Inside the McDonalds
with girls in small tight shirts
a short stocky man
with a bearded tattoo grin
mistakenly recognizes me
but at least we see each other

Two and a half years
after the big decision
I order fries chocolate milkshake
and a Big Mac

Before I even finished I feel sick

Sunday, June 5, 2011

A Poem for My Current State of Mind

That night after the blueberry pie meeting, I wrote a poem. Also, Anna called and said she wants to talk.

"5:15 PM- Go Allow Love A Taste In A New Summer"

In the green stretch of backyard
like kittens on the quilt you sewed me
from your middle-school T-shirts
I stick a lemon-square through your lips
and we howl until it reaches the clouds

Inside the two-story house the kitchen mom
with her glovemits backs away from the heat
sucking her seared-raw wrist

In the oven the chocolate-chips dance
with the sugar and the butter,
the cult-ritual for the maternal love-pact
They are aware, unlike the jackal-lover-mom,
of the creatures that play outside

Inside the body the blood simmers because
of the way our sharp teeth bite

Of the way our sharp teeth will bite
into each other during the night

Worship-mom shouts out the screen-summer-door
“Honey, the cookies are done. Let’s prey and eat!”

Friday, June 3, 2011

The Blueberry Times

"She said blueberry is the best. She said we have to get blueberry."

"Okay, okay. Should we wait for them to get here?" I asked.

"Here they come right now," Lester answered, motioning behind me to the door.

I didn't look until she was through the door and spoke.

"Lester, Ray, hi!! This is Todd." She had her hand on his back. "Todd, these are my two good friends, Lester and Ray." He shook each of our hands and smiled artificially.

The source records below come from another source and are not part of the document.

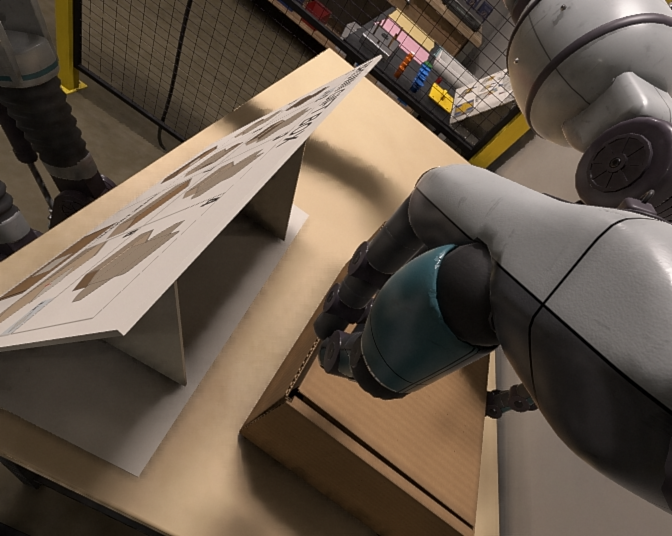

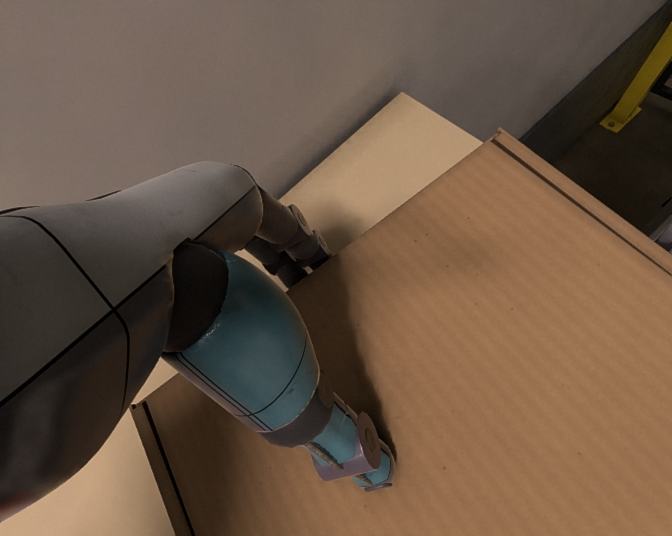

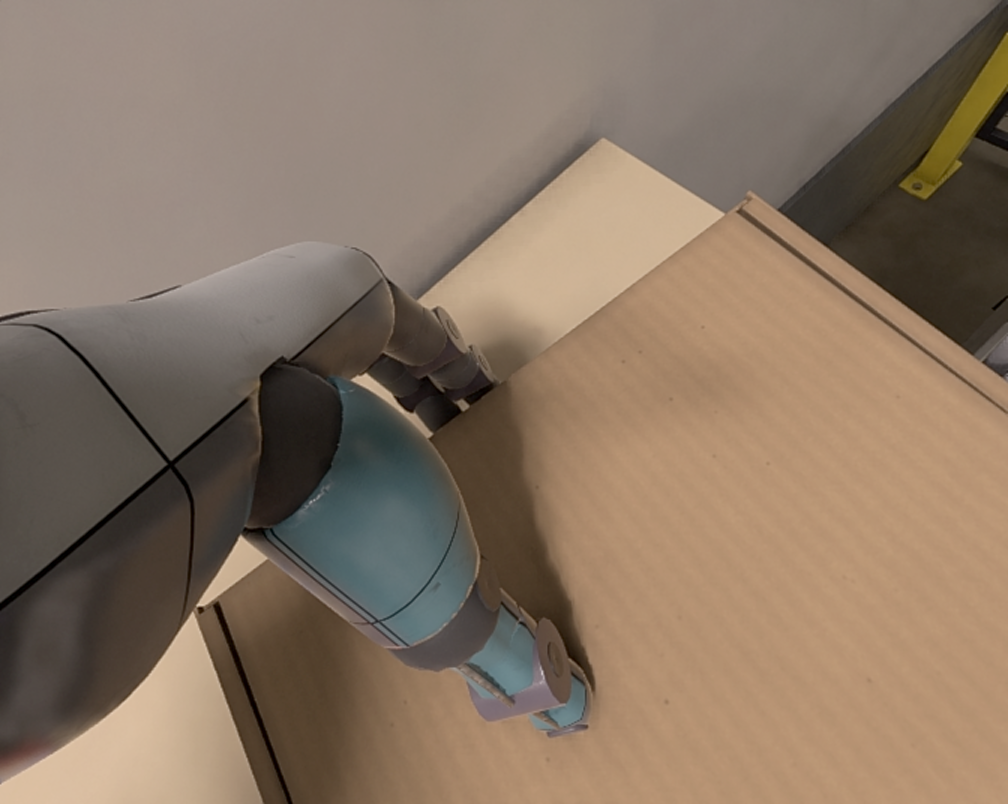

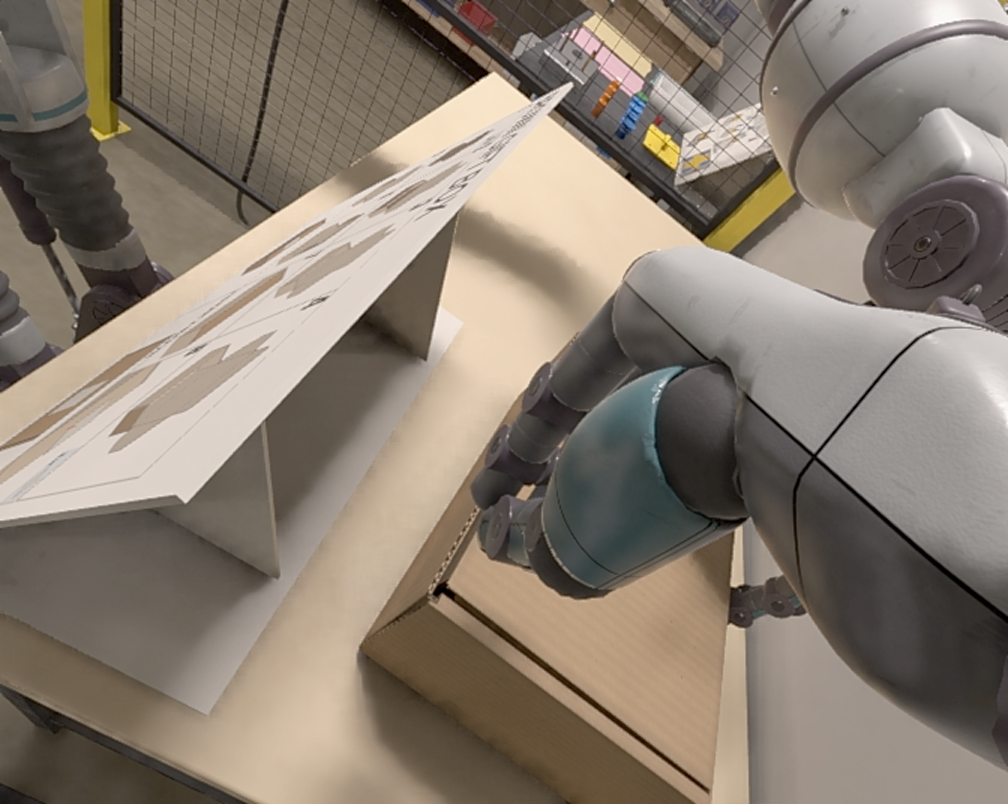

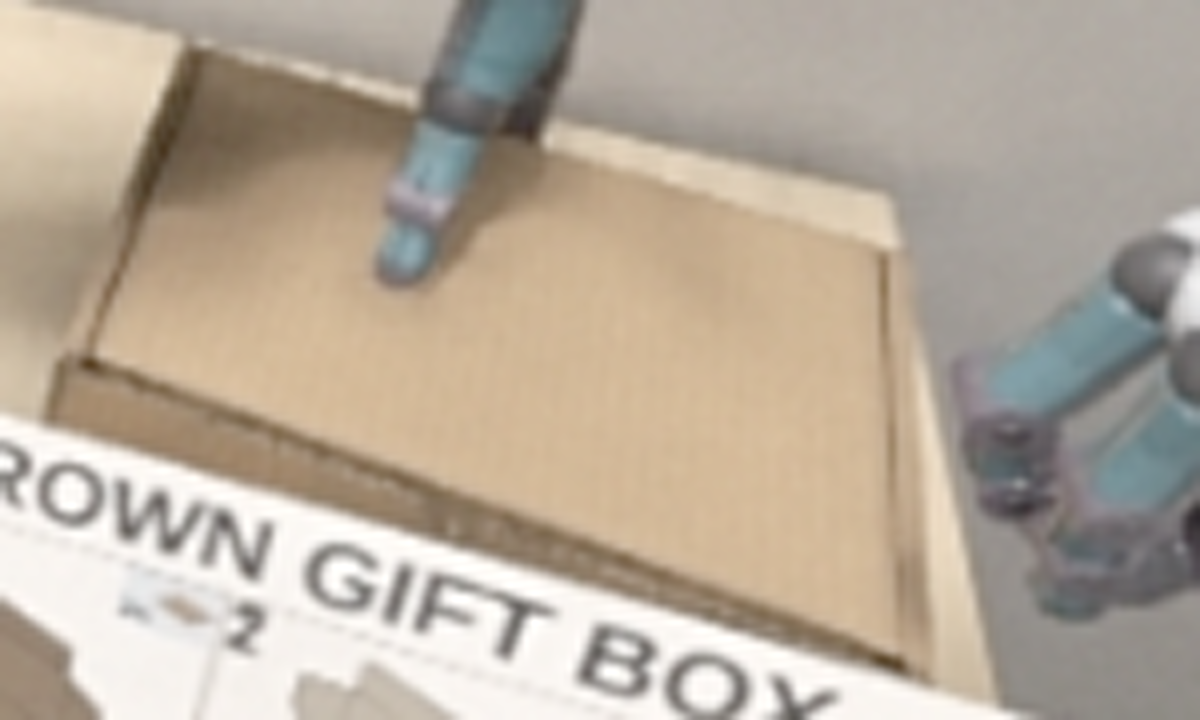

His teeth were as white as I expected, but his handshake was less firm and his face was less good-looking. His facial hair made him look like a kid. The goat kind.

We each ordered a slice of blueberry pie. "My dad used to take me here when I was a kid," Anna said in her annoyingly cute, excited-about-life-and-just-everything tone.

I wondered why she introduced Lester's name first.

At the table Anna said, "Lester, Ray, and I have been friends since we were kids. You would never see us apart all through middle school. I think people made fun of us." She grabbed the vase of real flowers set on the edge of the table and pressed her nose into them. "Mmmmm. I love daisies. I love this place. The blueberry pie is always amazing. Never gets old." She was talking faster than normal, as if she was more excited or more nervous.

"What happened to us?" I asked, looking at her.

Her smile dropped only the slightest. "What do you mean?"

"Why did us three stop always being together?"

Lester swooped in. "She got past her awkward stage is what happened," he said. "Remember your big hair and big glasses? As soon as ninth grade hit, you were transformed, and all of a sudden she had a line of boys wanting to talk to her."

"Oh yes, oh dear, the awkward stage!" She turned to Todd and pressed his arm. "I must show you pictures."

"I can't wait," he said, not as clearly or confidently as I imagined he would be.

"You were still loyal to us though," Lester added. "Just that you got a load of new friends."

"I was more confident in myself and ready to be sociable and branch out a little. As were you two." She smirked and tilted her head forward. "You guys made other friends as well."

"Not like you," I said.

"How about that Emma?" she responded as if I hadn't said anything at all.

I thought Lester should surely be offended at that, but instead he asked, "So Todd, what do you do?"

"I'm an event coordinator for the tutoring and creative writing center for kids downtown. And yourself?"

"I'm a graphic designer for a few different companies, mostly freelance."

"Ray?"

"I work at PetSmart right now."

"Cool."

"So how did you two meet?" Lester asked.

I wanted to go use the restroom, but I was polite and pretended to listen while I thought about the similarities between David Lynch and David Cronenberg. I was the first to finish my slice of pie and told them all I had to get home.

Even though I felt like Lester wasn't on my side the entire time, he did let me go without making a big deal out of it.